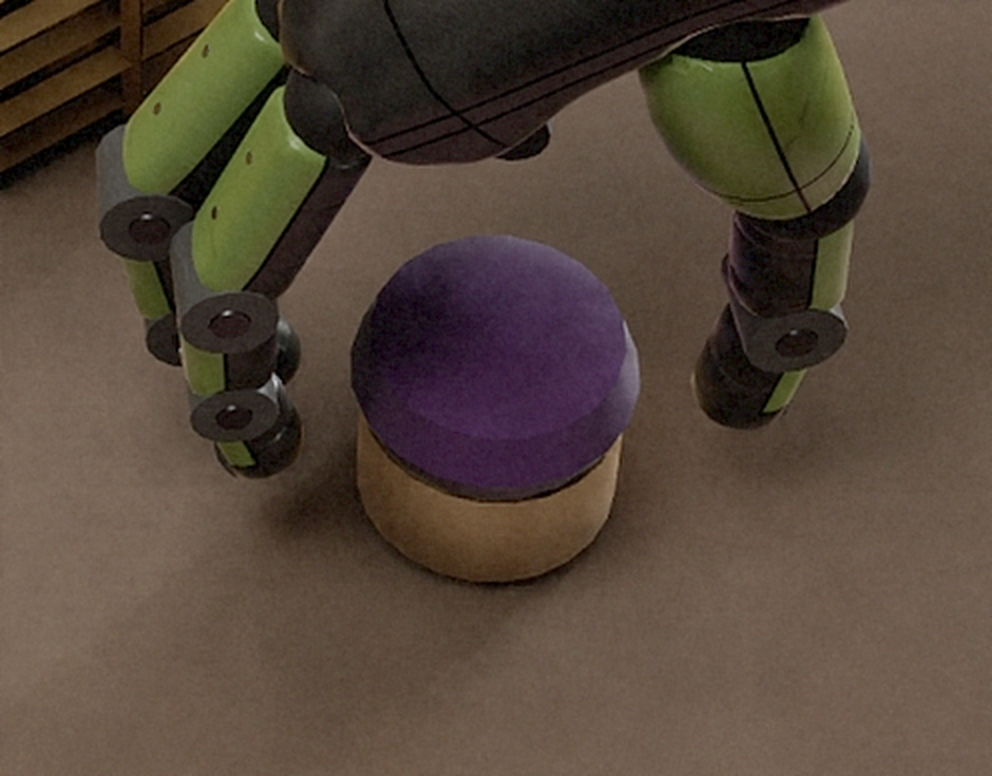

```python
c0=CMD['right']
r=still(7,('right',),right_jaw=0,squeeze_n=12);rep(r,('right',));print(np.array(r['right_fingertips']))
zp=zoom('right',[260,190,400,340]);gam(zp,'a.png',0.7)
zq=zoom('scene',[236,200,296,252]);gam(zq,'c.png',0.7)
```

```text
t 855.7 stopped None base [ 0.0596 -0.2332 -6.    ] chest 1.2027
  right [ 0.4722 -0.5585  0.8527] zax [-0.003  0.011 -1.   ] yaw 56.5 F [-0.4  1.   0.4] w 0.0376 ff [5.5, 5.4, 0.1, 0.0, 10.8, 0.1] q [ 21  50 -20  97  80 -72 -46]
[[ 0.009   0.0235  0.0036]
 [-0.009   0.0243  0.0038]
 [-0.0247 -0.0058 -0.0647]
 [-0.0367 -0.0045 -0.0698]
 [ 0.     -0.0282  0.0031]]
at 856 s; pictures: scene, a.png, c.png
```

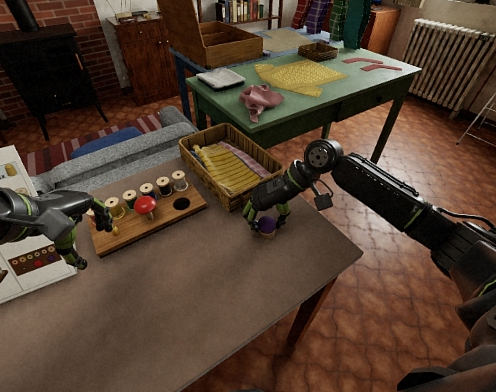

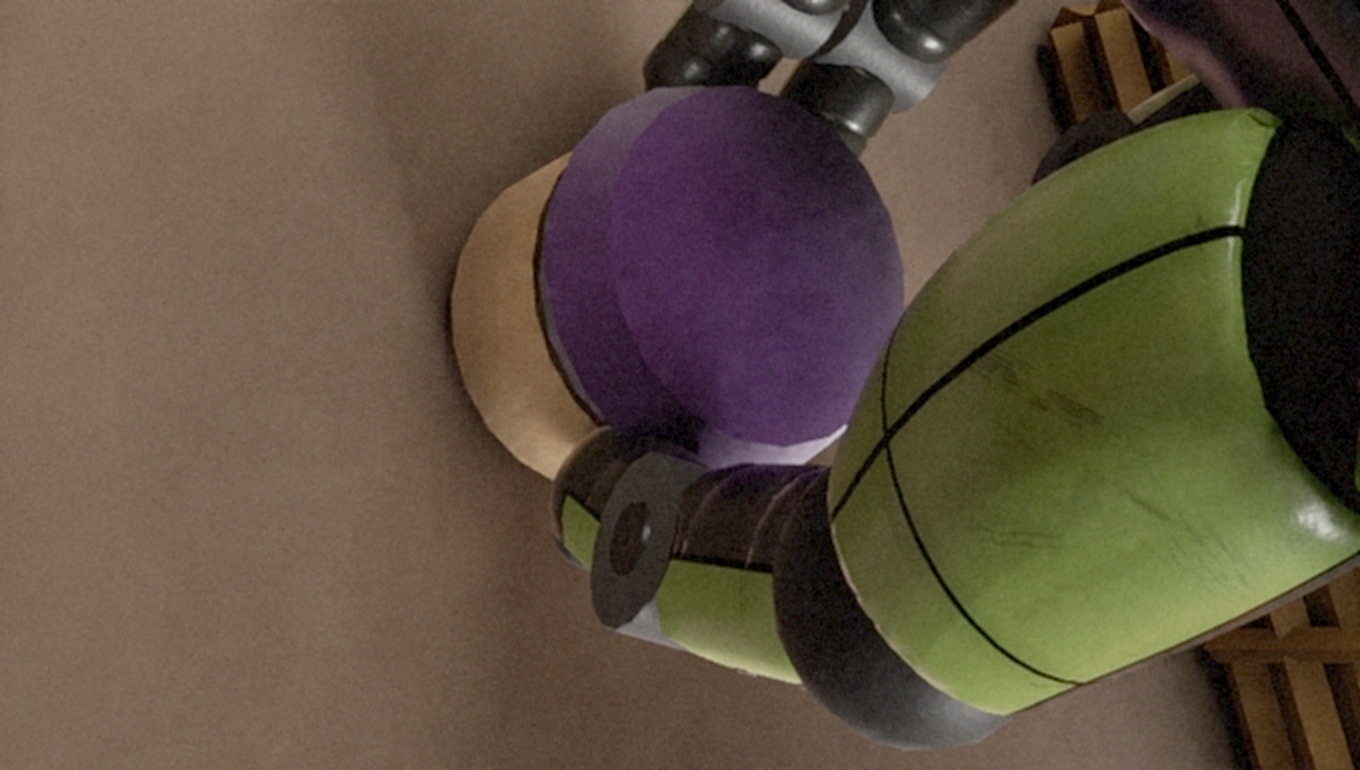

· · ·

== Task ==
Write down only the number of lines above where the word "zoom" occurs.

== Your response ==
2